Once I’m done washing him off, he gingerly takes the cloth from my hand and does the same for me so that when he’s done, I’m shaking with how amazing it all feels. Who knew that something like this could be so intimate?
 Simon
I swear my heart is going to stop it’s beating so fast, threatening to beat right out of my chest. I can barely breathe as we step out of the shower and Baz hands me a towel that smells of him. I can barely even formulate thoughts after what happened in there. The sex, the gentle touches, the cleaning of each other.
All I can think about right now is pulling him into my arms and kissing him softly. I just want to hold him and pretend like this moment will never end. Just for a moment, I want to believe that this thing between us is real. That he feels the same way I do, even if I know it isn’t true.

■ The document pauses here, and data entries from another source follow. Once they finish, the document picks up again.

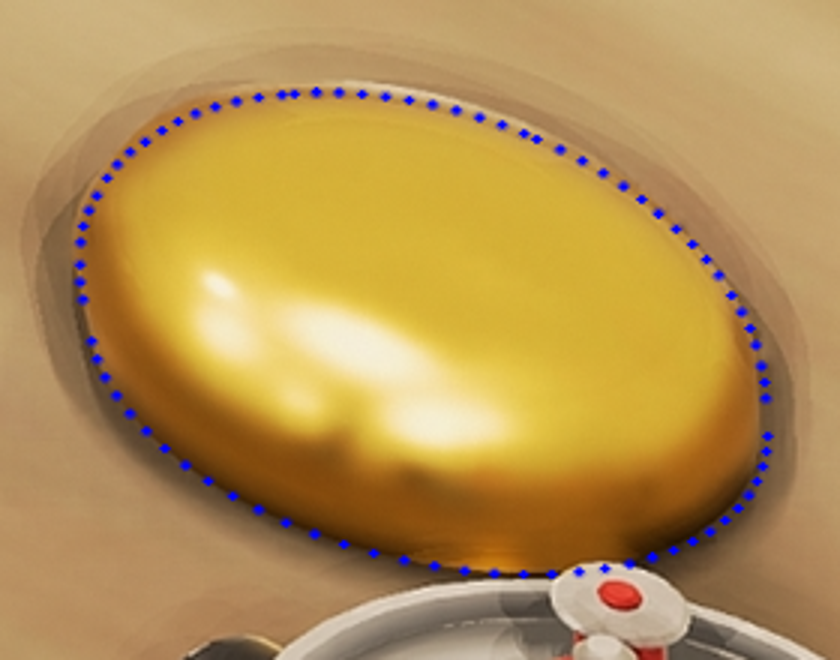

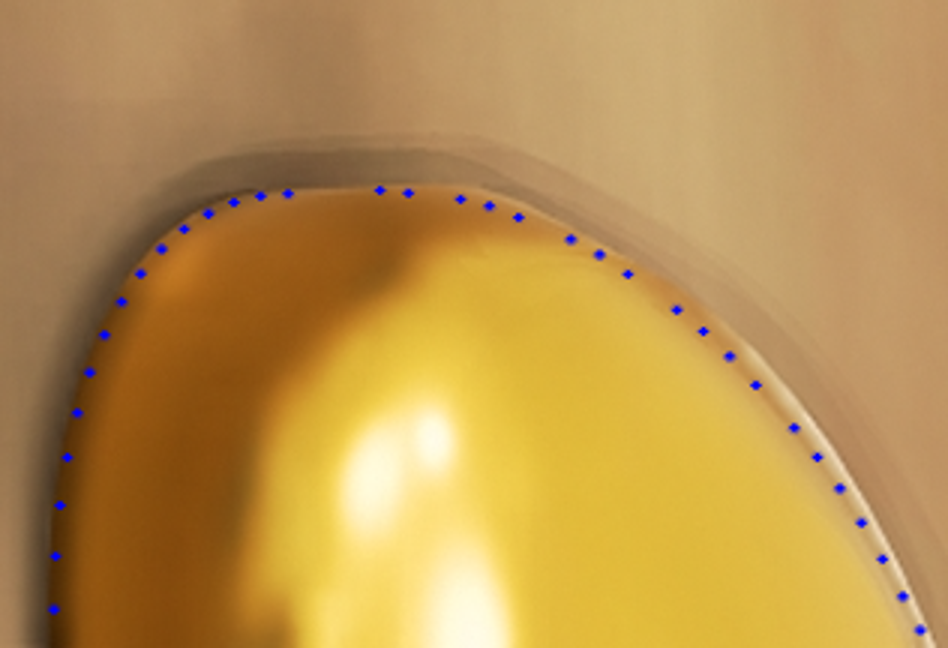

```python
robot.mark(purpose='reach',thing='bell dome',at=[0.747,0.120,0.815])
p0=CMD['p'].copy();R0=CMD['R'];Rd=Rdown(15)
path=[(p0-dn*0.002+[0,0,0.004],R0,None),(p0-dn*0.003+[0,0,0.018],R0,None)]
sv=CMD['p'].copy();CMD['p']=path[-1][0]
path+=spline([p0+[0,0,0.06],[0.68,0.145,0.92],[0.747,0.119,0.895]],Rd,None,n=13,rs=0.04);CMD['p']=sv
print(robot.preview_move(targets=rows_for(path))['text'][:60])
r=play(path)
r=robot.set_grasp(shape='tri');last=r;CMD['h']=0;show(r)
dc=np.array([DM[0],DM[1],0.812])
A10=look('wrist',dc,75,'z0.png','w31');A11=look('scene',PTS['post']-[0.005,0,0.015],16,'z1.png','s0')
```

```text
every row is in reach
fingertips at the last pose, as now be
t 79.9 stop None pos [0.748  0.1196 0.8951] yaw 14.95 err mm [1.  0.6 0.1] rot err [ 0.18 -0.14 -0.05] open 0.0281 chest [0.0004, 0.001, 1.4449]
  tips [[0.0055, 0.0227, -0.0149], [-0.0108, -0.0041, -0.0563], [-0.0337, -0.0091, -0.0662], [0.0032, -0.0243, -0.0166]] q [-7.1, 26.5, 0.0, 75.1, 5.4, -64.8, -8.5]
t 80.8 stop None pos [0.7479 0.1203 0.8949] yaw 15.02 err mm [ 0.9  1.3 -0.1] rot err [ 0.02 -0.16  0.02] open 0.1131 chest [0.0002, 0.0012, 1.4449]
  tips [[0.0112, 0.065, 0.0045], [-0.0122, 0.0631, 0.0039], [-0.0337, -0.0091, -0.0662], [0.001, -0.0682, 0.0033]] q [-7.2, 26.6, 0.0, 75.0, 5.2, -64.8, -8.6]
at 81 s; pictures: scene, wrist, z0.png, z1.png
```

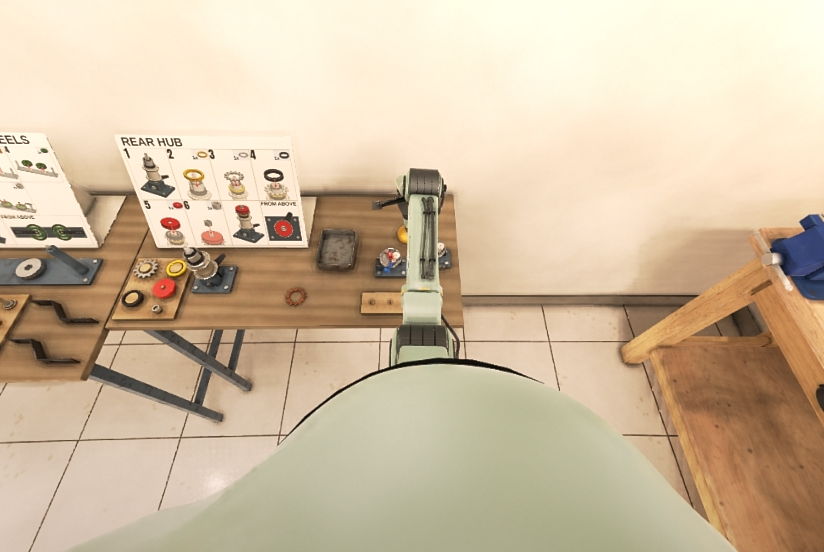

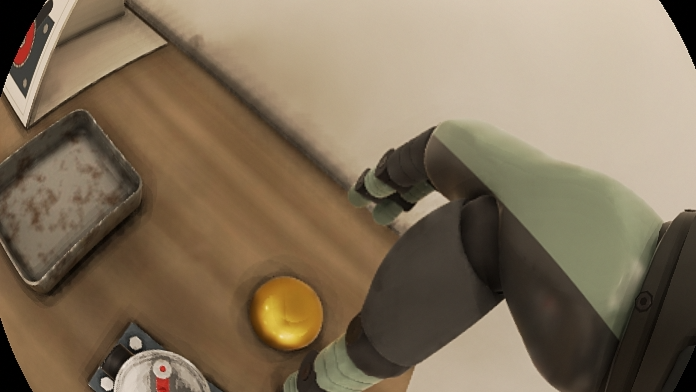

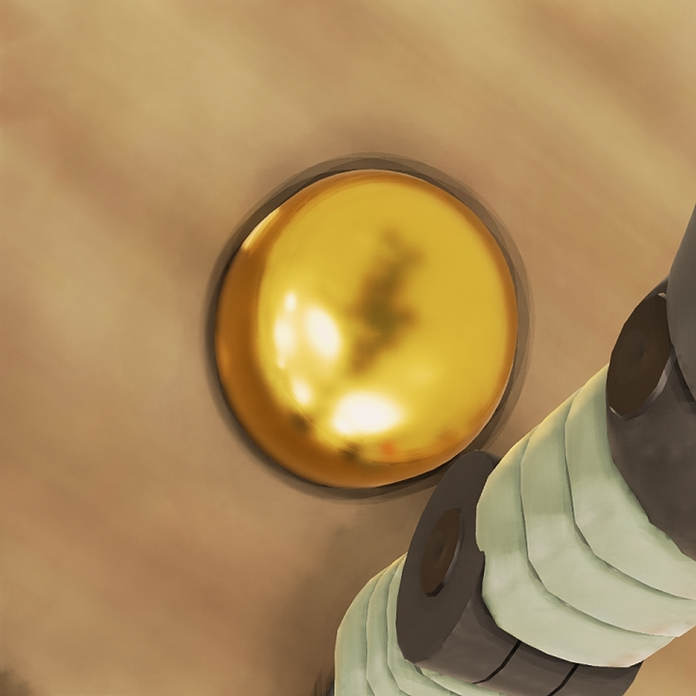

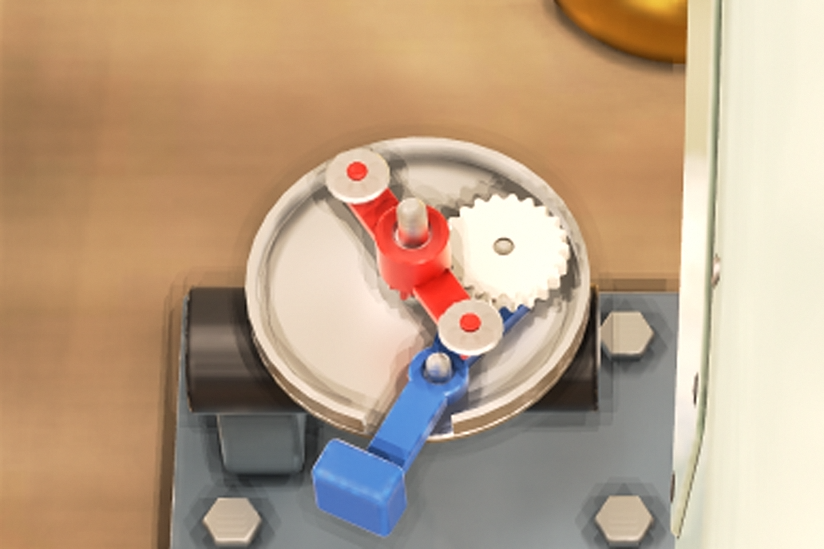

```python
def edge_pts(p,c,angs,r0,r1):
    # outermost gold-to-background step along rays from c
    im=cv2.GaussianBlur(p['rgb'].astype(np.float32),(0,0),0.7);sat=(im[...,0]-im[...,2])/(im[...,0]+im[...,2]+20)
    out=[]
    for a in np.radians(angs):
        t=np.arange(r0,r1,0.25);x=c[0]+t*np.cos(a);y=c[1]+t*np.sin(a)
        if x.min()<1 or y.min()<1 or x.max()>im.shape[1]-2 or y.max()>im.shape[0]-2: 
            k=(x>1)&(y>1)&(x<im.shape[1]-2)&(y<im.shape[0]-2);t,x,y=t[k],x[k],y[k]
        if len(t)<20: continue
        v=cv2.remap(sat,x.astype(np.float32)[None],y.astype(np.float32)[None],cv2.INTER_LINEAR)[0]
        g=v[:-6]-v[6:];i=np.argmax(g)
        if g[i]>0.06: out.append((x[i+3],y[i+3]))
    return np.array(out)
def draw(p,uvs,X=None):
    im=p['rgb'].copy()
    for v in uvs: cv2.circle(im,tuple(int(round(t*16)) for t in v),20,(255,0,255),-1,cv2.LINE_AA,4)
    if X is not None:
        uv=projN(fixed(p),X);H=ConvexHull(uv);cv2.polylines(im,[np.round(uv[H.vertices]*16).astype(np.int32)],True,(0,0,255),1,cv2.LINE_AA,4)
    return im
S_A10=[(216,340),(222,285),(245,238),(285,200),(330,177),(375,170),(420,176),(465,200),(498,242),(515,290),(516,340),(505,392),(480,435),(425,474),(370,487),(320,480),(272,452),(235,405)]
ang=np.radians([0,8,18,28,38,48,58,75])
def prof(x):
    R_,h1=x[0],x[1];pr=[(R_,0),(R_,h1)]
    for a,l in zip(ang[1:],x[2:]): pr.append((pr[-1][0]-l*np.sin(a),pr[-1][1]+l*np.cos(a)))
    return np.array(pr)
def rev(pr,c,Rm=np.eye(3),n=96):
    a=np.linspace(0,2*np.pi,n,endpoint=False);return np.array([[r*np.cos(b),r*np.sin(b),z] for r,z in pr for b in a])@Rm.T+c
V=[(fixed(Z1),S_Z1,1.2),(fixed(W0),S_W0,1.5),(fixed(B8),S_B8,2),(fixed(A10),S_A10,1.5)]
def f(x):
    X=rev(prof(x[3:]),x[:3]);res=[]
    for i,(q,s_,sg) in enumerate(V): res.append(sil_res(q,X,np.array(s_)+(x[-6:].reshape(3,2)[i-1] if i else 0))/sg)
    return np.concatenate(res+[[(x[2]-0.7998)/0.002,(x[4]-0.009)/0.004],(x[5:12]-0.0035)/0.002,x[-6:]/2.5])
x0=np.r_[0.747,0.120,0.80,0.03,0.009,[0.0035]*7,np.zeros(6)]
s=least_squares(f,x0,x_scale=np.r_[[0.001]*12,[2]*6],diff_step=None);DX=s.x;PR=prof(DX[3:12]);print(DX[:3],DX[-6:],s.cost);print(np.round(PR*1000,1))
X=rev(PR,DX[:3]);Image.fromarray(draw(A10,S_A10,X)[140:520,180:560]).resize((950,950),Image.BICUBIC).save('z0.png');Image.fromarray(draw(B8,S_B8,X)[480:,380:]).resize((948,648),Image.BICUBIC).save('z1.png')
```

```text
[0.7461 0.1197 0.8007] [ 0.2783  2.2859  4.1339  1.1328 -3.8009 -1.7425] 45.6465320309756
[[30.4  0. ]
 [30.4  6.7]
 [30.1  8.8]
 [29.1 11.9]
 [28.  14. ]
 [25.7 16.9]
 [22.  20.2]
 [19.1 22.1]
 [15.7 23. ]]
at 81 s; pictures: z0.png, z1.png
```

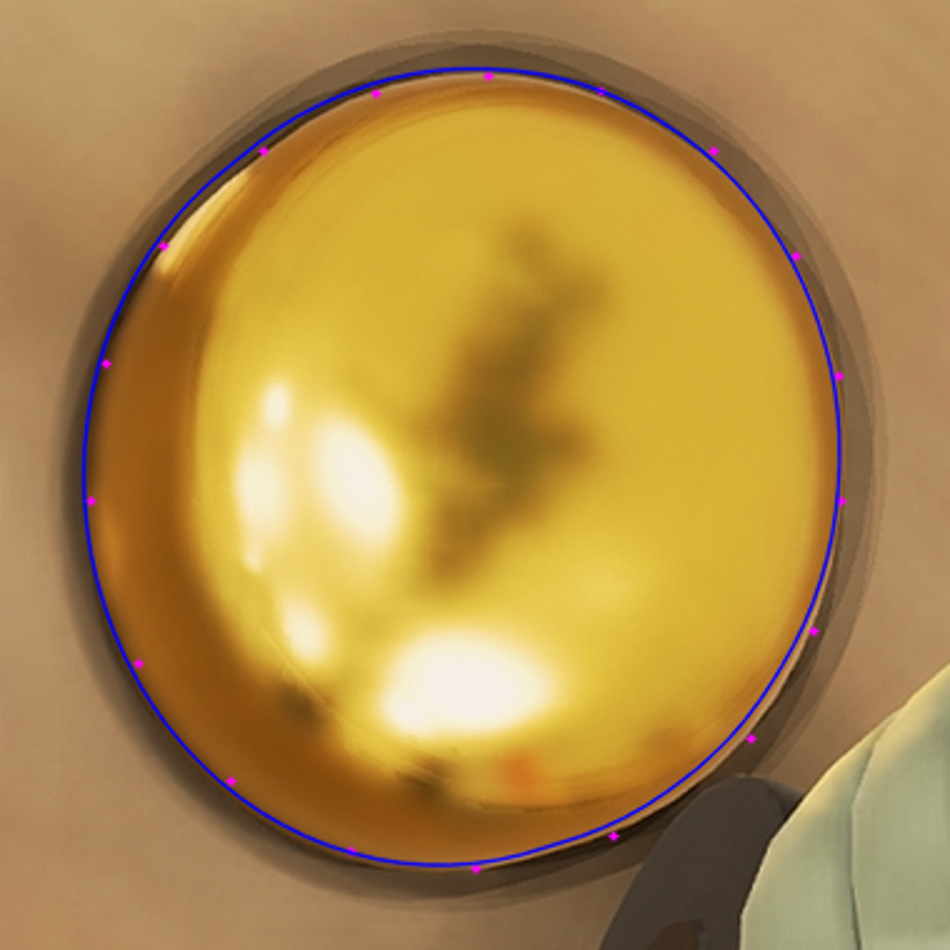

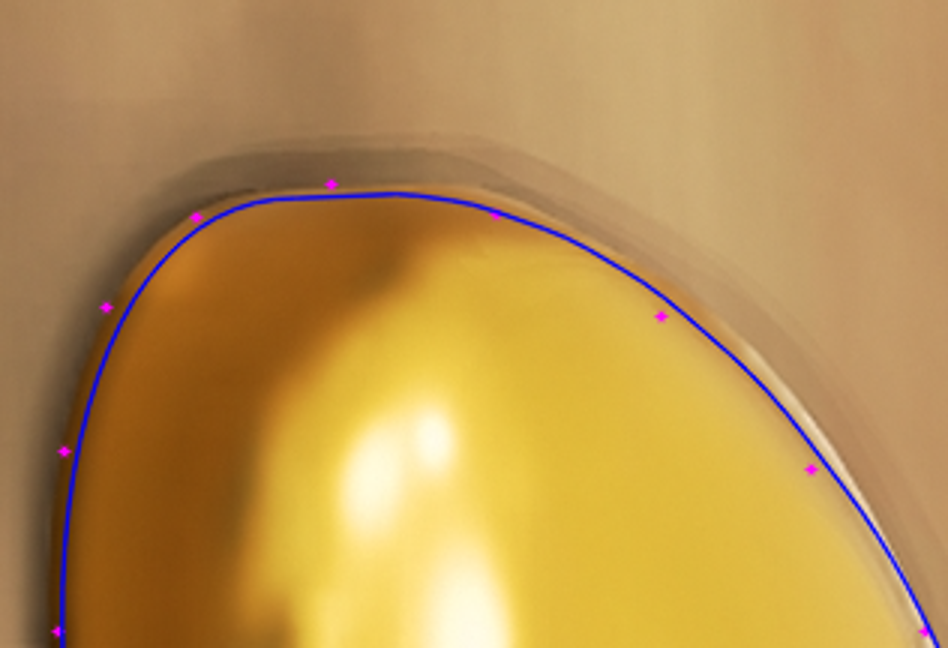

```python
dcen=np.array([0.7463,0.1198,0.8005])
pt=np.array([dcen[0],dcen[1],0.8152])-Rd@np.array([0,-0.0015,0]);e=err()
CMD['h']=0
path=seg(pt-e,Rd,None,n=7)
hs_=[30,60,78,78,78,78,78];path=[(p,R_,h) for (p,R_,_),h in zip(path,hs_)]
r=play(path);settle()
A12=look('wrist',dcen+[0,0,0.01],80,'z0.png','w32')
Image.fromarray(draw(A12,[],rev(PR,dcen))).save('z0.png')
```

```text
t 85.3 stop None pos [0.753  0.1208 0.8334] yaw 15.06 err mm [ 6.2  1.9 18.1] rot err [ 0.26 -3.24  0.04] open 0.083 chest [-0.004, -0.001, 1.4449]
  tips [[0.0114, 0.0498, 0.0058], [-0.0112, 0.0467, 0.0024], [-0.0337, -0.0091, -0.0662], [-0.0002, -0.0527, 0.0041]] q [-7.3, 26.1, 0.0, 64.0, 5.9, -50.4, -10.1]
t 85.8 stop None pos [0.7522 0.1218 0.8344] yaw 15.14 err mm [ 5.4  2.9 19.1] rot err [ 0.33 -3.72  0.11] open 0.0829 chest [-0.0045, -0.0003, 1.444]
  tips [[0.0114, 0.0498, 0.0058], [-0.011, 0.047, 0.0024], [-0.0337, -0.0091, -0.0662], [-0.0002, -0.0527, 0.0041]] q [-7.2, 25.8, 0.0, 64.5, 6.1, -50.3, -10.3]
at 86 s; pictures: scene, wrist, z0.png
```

But it’s hard to remember that when he looks at me like that, like I’m the most important thing in the world.
I’m not sure why he changed his mind about touching each other, but I’m glad he did. It was the first time since I walked in the door of his flat that Baz had instigated the sex. It’s ridiculous how happy and wanted that makes me feel, and I hate that it fills me with useless hope.
Baz will never think of me that way.
Whenever the snow finally lets up, he’ll cast me aside like some plaything, and I will be left to pick up the pieces of my stupid shattered heart. He’ll never even think twice about it, and I think that’s what hurts the most.
 Baz
Simon and I make breakfast in our pants, moving around each other at the stove like a well-oiled machine, and it is so utterly domestic that it hurts.
He starts the coffee as I pull out cheese and eggs for omelets. I find some sausages in the freezer and pass them to him so that he can get them going in a pan.
He smiles at me and kisses me lightly before he starts cooking.
Fuck, I love this.
I love him.
Which is why this all hurts so much.
My heart aches with how much I like him, and it also aches with the knowledge that this doesn’t mean anything to him.
He bumps my hip with his, and I think he’s humming something under his breath.
I haven’t been able to stop smiling all morning, and my cheeks are beginning to hurt because of it, but I don’t care. I love every bit of this, and I am determined to enjoy it for as long as possible.
I know we’ll have to stop eventually, but just for a while, I would like to pretend like I mean something to him.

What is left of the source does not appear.